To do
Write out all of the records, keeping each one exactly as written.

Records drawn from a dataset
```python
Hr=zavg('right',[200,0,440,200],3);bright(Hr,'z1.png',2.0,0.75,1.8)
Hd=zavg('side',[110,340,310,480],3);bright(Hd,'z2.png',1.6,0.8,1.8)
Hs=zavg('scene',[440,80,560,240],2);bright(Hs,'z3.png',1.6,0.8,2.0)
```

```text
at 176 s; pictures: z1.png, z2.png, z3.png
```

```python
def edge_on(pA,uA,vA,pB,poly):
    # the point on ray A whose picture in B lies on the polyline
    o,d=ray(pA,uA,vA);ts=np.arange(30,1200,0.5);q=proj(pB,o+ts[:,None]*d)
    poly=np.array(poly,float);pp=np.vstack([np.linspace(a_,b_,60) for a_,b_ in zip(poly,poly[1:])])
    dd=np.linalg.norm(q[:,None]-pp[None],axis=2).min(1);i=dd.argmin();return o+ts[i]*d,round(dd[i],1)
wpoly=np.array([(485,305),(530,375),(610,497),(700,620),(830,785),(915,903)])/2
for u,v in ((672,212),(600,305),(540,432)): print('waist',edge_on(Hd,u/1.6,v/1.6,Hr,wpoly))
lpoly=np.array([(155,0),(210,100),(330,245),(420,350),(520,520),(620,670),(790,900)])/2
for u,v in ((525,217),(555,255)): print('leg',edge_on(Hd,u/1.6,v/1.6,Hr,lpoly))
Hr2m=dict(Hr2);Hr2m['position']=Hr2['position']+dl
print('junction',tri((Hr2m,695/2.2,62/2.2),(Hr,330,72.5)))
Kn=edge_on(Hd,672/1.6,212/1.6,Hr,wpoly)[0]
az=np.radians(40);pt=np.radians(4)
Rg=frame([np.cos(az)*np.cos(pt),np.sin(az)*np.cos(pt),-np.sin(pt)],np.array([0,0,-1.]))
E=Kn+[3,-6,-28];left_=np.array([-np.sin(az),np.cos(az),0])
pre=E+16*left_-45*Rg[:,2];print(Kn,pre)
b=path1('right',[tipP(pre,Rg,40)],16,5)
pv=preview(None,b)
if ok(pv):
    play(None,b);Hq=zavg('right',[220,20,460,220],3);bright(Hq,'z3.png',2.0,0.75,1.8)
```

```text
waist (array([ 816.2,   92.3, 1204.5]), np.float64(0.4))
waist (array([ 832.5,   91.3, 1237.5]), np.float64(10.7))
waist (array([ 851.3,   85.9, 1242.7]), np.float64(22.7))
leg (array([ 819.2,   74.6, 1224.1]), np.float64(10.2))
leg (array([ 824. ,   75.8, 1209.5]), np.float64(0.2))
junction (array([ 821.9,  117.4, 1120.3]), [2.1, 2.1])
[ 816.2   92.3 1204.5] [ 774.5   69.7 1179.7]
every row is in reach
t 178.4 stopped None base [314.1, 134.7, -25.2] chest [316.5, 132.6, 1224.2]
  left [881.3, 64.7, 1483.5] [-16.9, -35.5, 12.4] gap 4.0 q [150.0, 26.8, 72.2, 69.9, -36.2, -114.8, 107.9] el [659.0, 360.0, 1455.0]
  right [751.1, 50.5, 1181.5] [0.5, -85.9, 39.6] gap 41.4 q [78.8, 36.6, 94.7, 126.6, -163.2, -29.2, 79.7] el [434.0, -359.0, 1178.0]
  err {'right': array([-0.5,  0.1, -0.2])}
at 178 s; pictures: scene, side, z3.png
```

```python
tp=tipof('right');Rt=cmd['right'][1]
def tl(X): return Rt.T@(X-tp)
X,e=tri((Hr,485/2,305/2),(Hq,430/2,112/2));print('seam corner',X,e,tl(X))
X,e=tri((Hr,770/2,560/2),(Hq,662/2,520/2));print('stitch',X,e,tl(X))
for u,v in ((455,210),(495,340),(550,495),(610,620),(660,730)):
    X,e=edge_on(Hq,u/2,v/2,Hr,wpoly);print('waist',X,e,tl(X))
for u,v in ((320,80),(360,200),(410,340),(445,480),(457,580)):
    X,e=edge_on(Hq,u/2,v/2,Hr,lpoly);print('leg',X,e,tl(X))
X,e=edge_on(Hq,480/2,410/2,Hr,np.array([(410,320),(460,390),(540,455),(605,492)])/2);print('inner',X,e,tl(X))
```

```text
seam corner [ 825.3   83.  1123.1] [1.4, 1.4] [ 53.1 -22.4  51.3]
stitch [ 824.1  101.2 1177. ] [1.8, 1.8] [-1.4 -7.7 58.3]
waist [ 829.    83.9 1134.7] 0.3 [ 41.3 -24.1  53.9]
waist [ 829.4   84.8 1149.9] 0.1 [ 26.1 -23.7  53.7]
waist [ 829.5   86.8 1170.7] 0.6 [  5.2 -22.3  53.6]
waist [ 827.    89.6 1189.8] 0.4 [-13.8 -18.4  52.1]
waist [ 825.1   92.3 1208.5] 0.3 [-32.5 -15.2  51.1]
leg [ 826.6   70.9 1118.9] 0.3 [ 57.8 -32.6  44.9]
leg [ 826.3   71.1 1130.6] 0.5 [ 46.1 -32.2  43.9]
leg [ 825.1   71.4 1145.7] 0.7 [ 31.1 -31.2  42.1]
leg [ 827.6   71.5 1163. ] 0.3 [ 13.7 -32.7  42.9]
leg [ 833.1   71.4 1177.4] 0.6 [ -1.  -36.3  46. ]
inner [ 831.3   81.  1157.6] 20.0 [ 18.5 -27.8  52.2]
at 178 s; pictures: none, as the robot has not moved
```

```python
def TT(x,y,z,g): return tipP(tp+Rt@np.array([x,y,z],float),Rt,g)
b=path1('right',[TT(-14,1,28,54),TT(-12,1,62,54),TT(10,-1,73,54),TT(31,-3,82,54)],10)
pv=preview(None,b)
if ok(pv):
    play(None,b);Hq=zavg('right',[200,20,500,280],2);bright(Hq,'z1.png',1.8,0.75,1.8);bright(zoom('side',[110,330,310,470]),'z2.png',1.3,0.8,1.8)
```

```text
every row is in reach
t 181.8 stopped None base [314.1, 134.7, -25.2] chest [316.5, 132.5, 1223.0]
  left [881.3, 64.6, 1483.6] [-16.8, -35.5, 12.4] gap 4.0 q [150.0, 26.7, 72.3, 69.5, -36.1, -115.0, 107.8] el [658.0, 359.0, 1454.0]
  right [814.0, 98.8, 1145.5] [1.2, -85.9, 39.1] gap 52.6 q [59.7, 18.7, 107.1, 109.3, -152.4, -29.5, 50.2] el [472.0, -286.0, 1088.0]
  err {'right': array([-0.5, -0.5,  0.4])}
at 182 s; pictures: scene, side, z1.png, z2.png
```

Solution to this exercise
```python
Hr=zavg('right',[200,0,440,200],3);bright(Hr,'z1.png',2.0,0.75,1.8)
Hd=zavg('side',[110,340,310,480],3);bright(Hd,'z2.png',1.6,0.8,1.8)
Hs=zavg('scene',[440,80,560,240],2);bright(Hs,'z3.png',1.6,0.8,2.0)
```

```text
at 176 s; pictures: z1.png, z2.png, z3.png
```

```python
def edge_on(pA,uA,vA,pB,poly):
    # the point on ray A whose picture in B lies on the polyline
    o,d=ray(pA,uA,vA);ts=np.arange(30,1200,0.5);q=proj(pB,o+ts[:,None]*d)
    poly=np.array(poly,float);pp=np.vstack([np.linspace(a_,b_,60) for a_,b_ in zip(poly,poly[1:])])
    dd=np.linalg.norm(q[:,None]-pp[None],axis=2).min(1);i=dd.argmin();return o+ts[i]*d,round(dd[i],1)
wpoly=np.array([(485,305),(530,375),(610,497),(700,620),(830,785),(915,903)])/2
for u,v in ((672,212),(600,305),(540,432)): print('waist',edge_on(Hd,u/1.6,v/1.6,Hr,wpoly))
lpoly=np.array([(155,0),(210,100),(330,245),(420,350),(520,520),(620,670),(790,900)])/2
for u,v in ((525,217),(555,255)): print('leg',edge_on(Hd,u/1.6,v/1.6,Hr,lpoly))
Hr2m=dict(Hr2);Hr2m['position']=Hr2['position']+dl
print('junction',tri((Hr2m,695/2.2,62/2.2),(Hr,330,72.5)))
Kn=edge_on(Hd,672/1.6,212/1.6,Hr,wpoly)[0]
az=np.radians(40);pt=np.radians(4)
Rg=frame([np.cos(az)*np.cos(pt),np.sin(az)*np.cos(pt),-np.sin(pt)],np.array([0,0,-1.]))
E=Kn+[3,-6,-28];left_=np.array([-np.sin(az),np.cos(az),0])
pre=E+16*left_-45*Rg[:,2];print(Kn,pre)
b=path1('right',[tipP(pre,Rg,40)],16,5)
pv=preview(None,b)
if ok(pv):
    play(None,b);Hq=zavg('right',[220,20,460,220],3);bright(Hq,'z3.png',2.0,0.75,1.8)
```

```text
waist (array([ 816.2,   92.3, 1204.5]), np.float64(0.4))
waist (array([ 832.5,   91.3, 1237.5]), np.float64(10.7))
waist (array([ 851.3,   85.9, 1242.7]), np.float64(22.7))
leg (array([ 819.2,   74.6, 1224.1]), np.float64(10.2))
leg (array([ 824. ,   75.8, 1209.5]), np.float64(0.2))
junction (array([ 821.9,  117.4, 1120.3]), [2.1, 2.1])
[ 816.2   92.3 1204.5] [ 774.5   69.7 1179.7]
every row is in reach
t 178.4 stopped None base [314.1, 134.7, -25.2] chest [316.5, 132.6, 1224.2]
  left [881.3, 64.7, 1483.5] [-16.9, -35.5, 12.4] gap 4.0 q [150.0, 26.8, 72.2, 69.9, -36.2, -114.8, 107.9] el [659.0, 360.0, 1455.0]
  right [751.1, 50.5, 1181.5] [0.5, -85.9, 39.6] gap 41.4 q [78.8, 36.6, 94.7, 126.6, -163.2, -29.2, 79.7] el [434.0, -359.0, 1178.0]
  err {'right': array([-0.5,  0.1, -0.2])}
at 178 s; pictures: scene, side, z3.png
```

```python
tp=tipof('right');Rt=cmd['right'][1]
def tl(X): return Rt.T@(X-tp)
X,e=tri((Hr,485/2,305/2),(Hq,430/2,112/2));print('seam corner',X,e,tl(X))
X,e=tri((Hr,770/2,560/2),(Hq,662/2,520/2));print('stitch',X,e,tl(X))
for u,v in ((455,210),(495,340),(550,495),(610,620),(660,730)):
    X,e=edge_on(Hq,u/2,v/2,Hr,wpoly);print('waist',X,e,tl(X))
for u,v in ((320,80),(360,200),(410,340),(445,480),(457,580)):
    X,e=edge_on(Hq,u/2,v/2,Hr,lpoly);print('leg',X,e,tl(X))
X,e=edge_on(Hq,480/2,410/2,Hr,np.array([(410,320),(460,390),(540,455),(605,492)])/2);print('inner',X,e,tl(X))
```

```text
seam corner [ 825.3   83.  1123.1] [1.4, 1.4] [ 53.1 -22.4  51.3]
stitch [ 824.1  101.2 1177. ] [1.8, 1.8] [-1.4 -7.7 58.3]
waist [ 829.    83.9 1134.7] 0.3 [ 41.3 -24.1  53.9]
waist [ 829.4   84.8 1149.9] 0.1 [ 26.1 -23.7  53.7]
waist [ 829.5   86.8 1170.7] 0.6 [  5.2 -22.3  53.6]
waist [ 827.    89.6 1189.8] 0.4 [-13.8 -18.4  52.1]
waist [ 825.1   92.3 1208.5] 0.3 [-32.5 -15.2  51.1]
leg [ 826.6   70.9 1118.9] 0.3 [ 57.8 -32.6  44.9]
leg [ 826.3   71.1 1130.6] 0.5 [ 46.1 -32.2  43.9]
leg [ 825.1   71.4 1145.7] 0.7 [ 31.1 -31.2  42.1]
leg [ 827.6   71.5 1163. ] 0.3 [ 13.7 -32.7  42.9]
leg [ 833.1   71.4 1177.4] 0.6 [ -1.  -36.3  46. ]
inner [ 831.3   81.  1157.6] 20.0 [ 18.5 -27.8  52.2]
at 178 s; pictures: none, as the robot has not moved
```

```python
def TT(x,y,z,g): return tipP(tp+Rt@np.array([x,y,z],float),Rt,g)
b=path1('right',[TT(-14,1,28,54),TT(-12,1,62,54),TT(10,-1,73,54),TT(31,-3,82,54)],10)
pv=preview(None,b)
if ok(pv):
    play(None,b);Hq=zavg('right',[200,20,500,280],2);bright(Hq,'z1.png',1.8,0.75,1.8);bright(zoom('side',[110,330,310,470]),'z2.png',1.3,0.8,1.8)
```

```text
every row is in reach
t 181.8 stopped None base [314.1, 134.7, -25.2] chest [316.5, 132.5, 1223.0]
  left [881.3, 64.6, 1483.6] [-16.8, -35.5, 12.4] gap 4.0 q [150.0, 26.7, 72.3, 69.5, -36.1, -115.0, 107.8] el [658.0, 359.0, 1454.0]
  right [814.0, 98.8, 1145.5] [1.2, -85.9, 39.1] gap 52.6 q [59.7, 18.7, 107.1, 109.3, -152.4, -29.5, 50.2] el [472.0, -286.0, 1088.0]
  err {'right': array([-0.5, -0.5,  0.4])}
at 182 s; pictures: scene, side, z1.png, z2.png
```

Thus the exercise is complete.